You want mainstream? You don't get much more mainstream than Posy Simmonds.

But I'm fairly relaxed that a cultural niche like comics might not be 100% gender balanced. We should do our best not to exclude people or make them feel unwelcome or weird for arbitrary reasons like chromosomal alignment. Beyond that, it comes down to taste and free choice, and if not as many women want to get involved as men, that's fair enough. There are plenty of cultural niches where there are more women involved than men, and that's okay too.

I think a lot of this fretting over why there aren't more women in comics is just a bit of a nerdy inferiority complex. If there were more girls we'd feel less like outsiders and look cooler and more respectable. Sod that. Make good comics, try not to be too much of an arsehole, and what happens happens.

TordelBack

Quote from: Patrick on 13 March, 2013, 11:15:29 AM
You want mainstream? You don't get much more mainstream than Posy Simmonds.

Well yeah, that's sort of the point:  Posy is one of the best writer/artists out there, and her strips and GNs are everywhere.  And yet here we are, a thread on a comics forum where several posters have never heard of her or would never dream of reading her. So mainstream she is, comics mainstream she is not.

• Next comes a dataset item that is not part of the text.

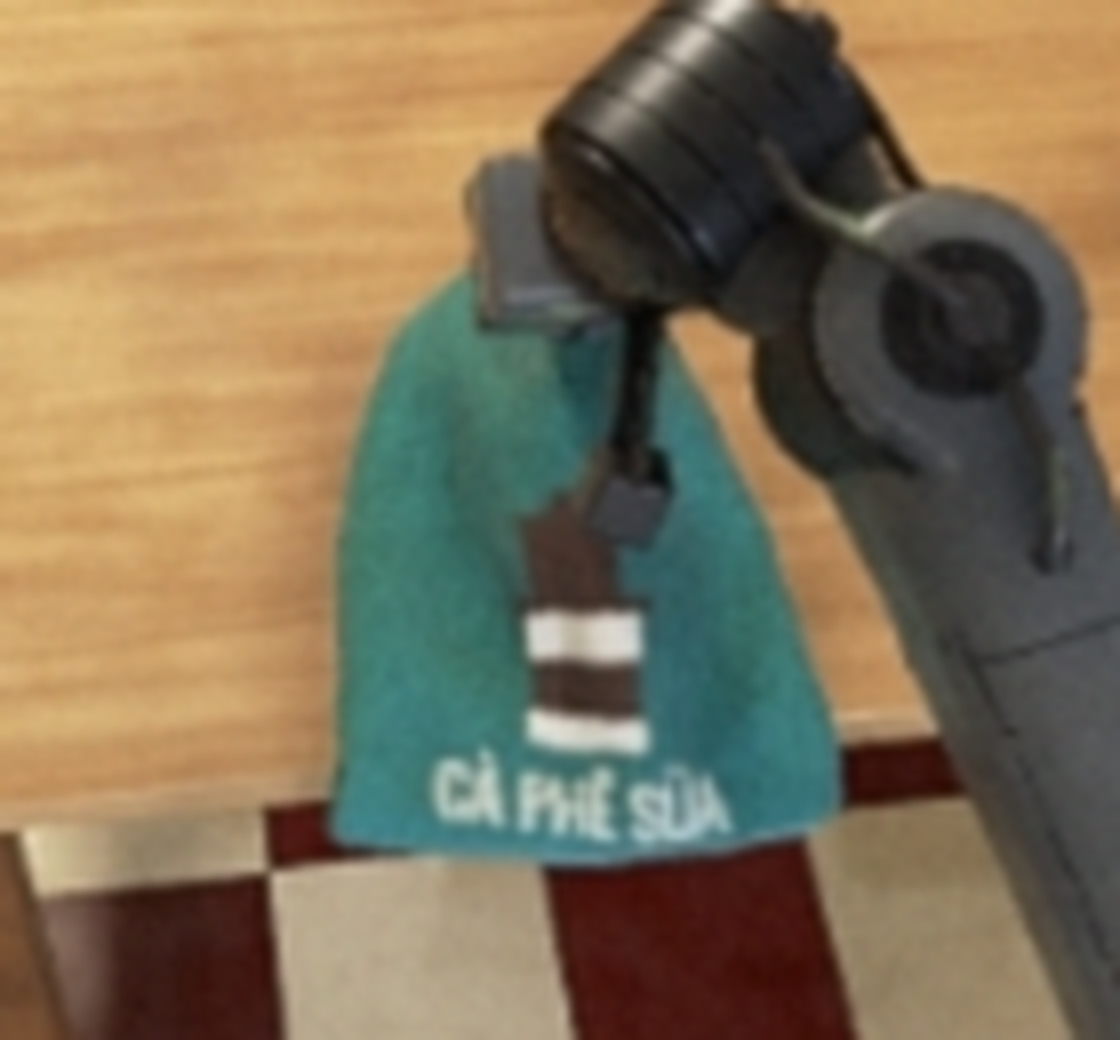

QuoteI'm fairly relaxed that a cultural niche like comics might not be 100% gender balanced.

Fair enough, so am I, but how about getting above 5%?  Your point about just making good comics is obviously the most important one of all, but I believe that an increase in female creators into what at its financial (but not creative) heart is a niche medium swimming in ever-decreasing circles could only have this result.  If nothing else sourcing the best creators from the whole population rather than 50% of it is a numbers game.

I'm getting weary of this topic (no reflection on Patrick's articulate post, mind!), so what's hopefully my final point is this: anyone who thinks that the balancing out of gender opportunities and profile in specific industries just happens is fooling themselves.  Maybe it doesn't matter that the spandex'n'capes brigade remains largely a boy's club (for all the exceptions cited above), and the gender balancing is taking place at the real vibrant edge of comics, on the 'free' web and in lush Fantagraphics hardbacks,  but personally I'd like to see that change throughout.  It can only be good for the industry and the artform.

Jimmy Baker's Assistant

Not sure we should be blaming "sexualisation" for the unbalanced gender profile of Western mainstream comic readers/creators. I hope we can draw a distinction here between sex and sexism.

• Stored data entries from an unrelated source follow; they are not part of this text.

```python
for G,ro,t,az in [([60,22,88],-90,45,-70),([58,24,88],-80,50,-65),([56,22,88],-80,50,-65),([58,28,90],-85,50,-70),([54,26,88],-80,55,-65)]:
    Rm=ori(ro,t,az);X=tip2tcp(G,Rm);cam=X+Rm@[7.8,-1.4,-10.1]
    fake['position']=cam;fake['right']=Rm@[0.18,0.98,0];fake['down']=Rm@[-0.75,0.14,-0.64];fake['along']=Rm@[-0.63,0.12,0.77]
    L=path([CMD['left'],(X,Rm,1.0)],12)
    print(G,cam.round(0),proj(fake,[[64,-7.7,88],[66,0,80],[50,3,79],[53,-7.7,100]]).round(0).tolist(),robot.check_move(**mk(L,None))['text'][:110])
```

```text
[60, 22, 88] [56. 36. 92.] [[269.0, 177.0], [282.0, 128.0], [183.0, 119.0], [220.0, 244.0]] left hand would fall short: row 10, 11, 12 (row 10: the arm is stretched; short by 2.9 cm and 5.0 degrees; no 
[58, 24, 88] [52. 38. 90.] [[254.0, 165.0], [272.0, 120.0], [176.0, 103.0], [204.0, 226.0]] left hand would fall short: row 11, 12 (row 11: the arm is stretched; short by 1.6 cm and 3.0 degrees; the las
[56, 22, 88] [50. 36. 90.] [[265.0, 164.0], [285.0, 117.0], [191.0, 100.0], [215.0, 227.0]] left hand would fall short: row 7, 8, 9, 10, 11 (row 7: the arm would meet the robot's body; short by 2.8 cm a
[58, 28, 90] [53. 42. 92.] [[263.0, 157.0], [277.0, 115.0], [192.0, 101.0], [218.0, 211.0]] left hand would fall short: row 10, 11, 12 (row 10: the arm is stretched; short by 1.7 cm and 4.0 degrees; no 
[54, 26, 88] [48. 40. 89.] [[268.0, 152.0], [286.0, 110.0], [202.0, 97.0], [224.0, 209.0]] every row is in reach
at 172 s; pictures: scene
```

The only comic my wife actually likes is The Cobweb. She's totally okay with it being "sexualised", but it helps that it has interesting female characters and high quality writing and artwork. No doubt Melinda Gebbie's contribution as artist/co-creator makes a massive difference here, and let's not forget that the writer of Cobweb is also reportedly quite good too.

Jim_Campbell

Quote from: Jimmy Baker's Assistant on 13 March, 2013, 12:53:32 PM
Not sure we should be blaming "sexualisation" for the unbalanced gender profile of Western mainstream comic readers/creators. I hope we can draw a distinction here between sex and sexism.

You will note that I also mentioned objectification and astonishing levels of violence against women. Women who are central characters are frequently threatened with rape, the ones in more subsidiary roles can find themselves dismembered for no better reason than motivating the male lead with whom they were in a relationship to stop moping about and go after the Big Bad. I don't recall any male (outside a Garth Ennis comic) being threatened or actually raped in a mainstream book, nor a book where a female lead character's significant other turned up as body parts in a fridge.

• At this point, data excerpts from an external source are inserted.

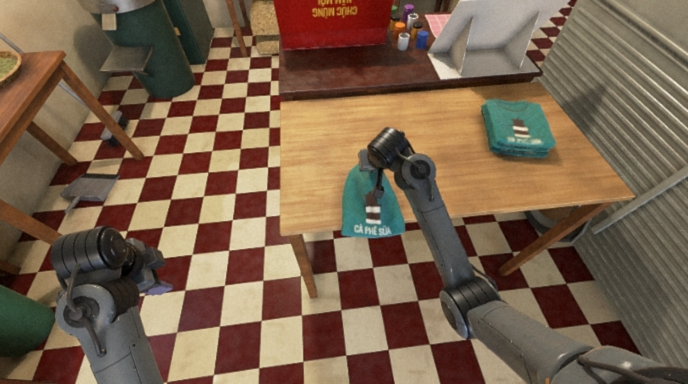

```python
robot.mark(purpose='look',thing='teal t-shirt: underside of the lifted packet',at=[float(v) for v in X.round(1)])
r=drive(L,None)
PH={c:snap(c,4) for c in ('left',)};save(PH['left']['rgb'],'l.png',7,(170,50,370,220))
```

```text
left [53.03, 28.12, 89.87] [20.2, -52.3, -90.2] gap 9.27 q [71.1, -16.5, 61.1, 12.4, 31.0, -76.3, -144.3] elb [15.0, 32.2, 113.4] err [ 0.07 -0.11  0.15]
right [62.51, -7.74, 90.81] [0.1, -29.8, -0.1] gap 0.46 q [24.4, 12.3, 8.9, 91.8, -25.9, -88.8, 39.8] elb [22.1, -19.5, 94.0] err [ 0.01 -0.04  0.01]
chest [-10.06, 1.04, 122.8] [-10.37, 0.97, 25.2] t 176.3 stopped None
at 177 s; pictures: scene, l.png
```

Don't misunderstand me, I do not confuse sex and sexism. I actively applaud Moore and Gebbie's attempt do something interesting under the label of porn, for example. In large part, terms like 'erotica' translate to 'the kind of porn I like'... if it's the kind of porn you like, and no one gets hurt making or using it, well, fair enough.

I would observe that the mainstream comic industry seems heavily predicated on selling teenage boys' wank fantasies to men who should, really, have outgrown such things. Campaigns like the Hawkeye initiative show up how widespread and how ludicrous it really is; adding in rape and violence contribute to an atmosphere that may feel positively misogynistic. Not being a woman, it's hard for me to comment on how all this makes women feel, but their absence from that part of the industry suggests that it is not creating an inviting atmosphere for them.

Cheers

Jim
Stupidly Busy Letterer: Samples. | Blog
Less-Awesome-Artist: Scribbles.

sheldipez

Quote from: Jim_Campbell on 13 March, 2013, 01:10:17 PM
I would observe that the mainstream comic industry seems heavily predicated on selling teenage boys' wank fantasies to men who should, really, have outgrown such things.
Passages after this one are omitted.